How can I verify that a solution exists for $$ x^6 \equiv 5 \pmod {71} $$

Answer 1

Edit: since we're asked to prove that a solution exists, we can simply prove that $5$ is both a quadratic residue and a cubic residue mod $71$.

To prove it is a quadratic residue, see the beginning of the other part of my answer (simply use Quadratic Reciprocity).

To prove it is a cubic residue, notice $71$ is a prime of the form $3k+2$.

Theorem: If $p$ is a prime of the form $3k+2$, then every integer is a cubic residue mod $p$.

The proof is short and simple (see Wikipedia).

Lemma: If $p$ is an odd prime and $x^2\equiv y^3\equiv a\pmod{p}$, then $a\equiv z^6\pmod{p}$ for some $z\in\mathbb Z$.

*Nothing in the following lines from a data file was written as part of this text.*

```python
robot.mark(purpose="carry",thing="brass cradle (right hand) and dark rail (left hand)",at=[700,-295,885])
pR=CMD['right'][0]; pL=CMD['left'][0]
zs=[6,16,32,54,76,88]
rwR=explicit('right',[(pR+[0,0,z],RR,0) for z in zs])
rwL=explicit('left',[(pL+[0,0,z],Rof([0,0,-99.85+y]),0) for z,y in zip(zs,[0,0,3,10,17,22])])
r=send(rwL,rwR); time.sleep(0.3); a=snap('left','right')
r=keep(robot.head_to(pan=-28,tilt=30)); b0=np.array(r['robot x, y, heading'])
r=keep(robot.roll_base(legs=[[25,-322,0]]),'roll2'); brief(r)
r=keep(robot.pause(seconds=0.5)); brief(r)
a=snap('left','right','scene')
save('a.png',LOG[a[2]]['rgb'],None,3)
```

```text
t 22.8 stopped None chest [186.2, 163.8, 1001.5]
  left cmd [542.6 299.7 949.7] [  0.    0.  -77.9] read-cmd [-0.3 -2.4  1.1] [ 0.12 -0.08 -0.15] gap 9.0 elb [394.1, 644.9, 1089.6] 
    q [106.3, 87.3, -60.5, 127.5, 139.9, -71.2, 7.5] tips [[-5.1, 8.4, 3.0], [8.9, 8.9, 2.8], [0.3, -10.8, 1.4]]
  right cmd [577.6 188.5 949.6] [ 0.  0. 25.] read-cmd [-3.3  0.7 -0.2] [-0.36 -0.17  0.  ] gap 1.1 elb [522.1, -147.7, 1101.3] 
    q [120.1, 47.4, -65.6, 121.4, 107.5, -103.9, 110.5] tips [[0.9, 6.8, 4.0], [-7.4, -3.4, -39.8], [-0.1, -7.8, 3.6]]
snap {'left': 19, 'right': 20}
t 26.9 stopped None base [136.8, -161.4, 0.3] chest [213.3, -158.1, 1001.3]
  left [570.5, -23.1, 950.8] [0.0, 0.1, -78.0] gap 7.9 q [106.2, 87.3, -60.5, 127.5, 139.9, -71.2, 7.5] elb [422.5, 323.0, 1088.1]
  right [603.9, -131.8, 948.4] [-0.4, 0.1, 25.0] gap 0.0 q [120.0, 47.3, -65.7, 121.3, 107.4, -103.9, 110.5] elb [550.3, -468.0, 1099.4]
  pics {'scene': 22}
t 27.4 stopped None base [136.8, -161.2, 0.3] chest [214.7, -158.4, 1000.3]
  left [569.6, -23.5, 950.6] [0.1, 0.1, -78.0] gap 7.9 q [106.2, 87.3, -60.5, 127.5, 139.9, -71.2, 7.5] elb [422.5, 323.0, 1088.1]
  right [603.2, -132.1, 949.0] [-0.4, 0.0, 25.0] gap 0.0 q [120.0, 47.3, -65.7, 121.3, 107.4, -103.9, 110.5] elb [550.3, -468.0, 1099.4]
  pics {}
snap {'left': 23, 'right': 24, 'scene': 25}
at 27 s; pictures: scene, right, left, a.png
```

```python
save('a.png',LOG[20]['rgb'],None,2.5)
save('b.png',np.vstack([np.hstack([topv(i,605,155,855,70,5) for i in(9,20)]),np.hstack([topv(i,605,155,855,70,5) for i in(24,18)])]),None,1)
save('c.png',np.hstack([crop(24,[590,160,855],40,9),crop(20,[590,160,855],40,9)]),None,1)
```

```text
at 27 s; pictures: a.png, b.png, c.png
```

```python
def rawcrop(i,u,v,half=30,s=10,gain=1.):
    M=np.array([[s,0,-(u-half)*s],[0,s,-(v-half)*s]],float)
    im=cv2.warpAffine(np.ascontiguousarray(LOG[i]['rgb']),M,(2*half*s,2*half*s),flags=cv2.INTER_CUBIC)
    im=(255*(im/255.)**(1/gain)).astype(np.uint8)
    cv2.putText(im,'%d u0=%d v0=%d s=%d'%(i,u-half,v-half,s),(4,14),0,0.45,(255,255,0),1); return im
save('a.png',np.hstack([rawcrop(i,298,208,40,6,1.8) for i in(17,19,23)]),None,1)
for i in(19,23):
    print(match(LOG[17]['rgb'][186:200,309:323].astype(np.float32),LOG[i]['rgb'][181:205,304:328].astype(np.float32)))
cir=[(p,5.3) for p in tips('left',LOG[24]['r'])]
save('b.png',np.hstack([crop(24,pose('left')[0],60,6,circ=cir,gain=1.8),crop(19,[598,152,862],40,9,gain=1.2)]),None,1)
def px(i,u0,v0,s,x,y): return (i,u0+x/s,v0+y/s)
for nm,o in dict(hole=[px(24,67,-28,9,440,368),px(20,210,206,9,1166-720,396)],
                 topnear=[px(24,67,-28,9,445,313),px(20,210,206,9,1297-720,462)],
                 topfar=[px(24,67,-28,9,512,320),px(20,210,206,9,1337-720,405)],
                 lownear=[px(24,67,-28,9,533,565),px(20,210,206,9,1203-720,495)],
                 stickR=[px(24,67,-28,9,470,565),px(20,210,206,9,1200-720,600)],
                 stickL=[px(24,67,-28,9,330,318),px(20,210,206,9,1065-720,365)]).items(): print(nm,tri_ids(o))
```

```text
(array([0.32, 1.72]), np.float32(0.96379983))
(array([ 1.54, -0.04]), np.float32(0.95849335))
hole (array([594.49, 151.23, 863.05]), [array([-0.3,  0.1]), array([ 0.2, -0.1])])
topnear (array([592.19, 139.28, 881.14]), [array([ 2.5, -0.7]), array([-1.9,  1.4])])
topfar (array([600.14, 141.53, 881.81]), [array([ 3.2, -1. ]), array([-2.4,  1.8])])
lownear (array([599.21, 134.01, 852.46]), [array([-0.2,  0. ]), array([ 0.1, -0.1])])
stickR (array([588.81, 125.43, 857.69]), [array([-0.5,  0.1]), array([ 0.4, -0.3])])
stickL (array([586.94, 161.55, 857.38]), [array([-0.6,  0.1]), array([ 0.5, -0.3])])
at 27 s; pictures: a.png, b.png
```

Proof: Let $g$ be a primitive root mod $p$. Then $y\equiv g^t\pmod{p}$ and $x\equiv g^m\pmod{p}$ for some $t,m\in\mathbb Z^+$.

Then $g^{2m}\equiv g^{3t}\pmod{p}$, so $2m\equiv 3t\pmod{p-1}$. Here $p-1$ and $2n$ are both even, so $3t$ is also even, so $t=2h$ for some $h\in\mathbb Z^+$, so $a\equiv \left(g^{h}\right)^6\pmod{p}$.

Therefore $5$ is a six'th power mod $71$.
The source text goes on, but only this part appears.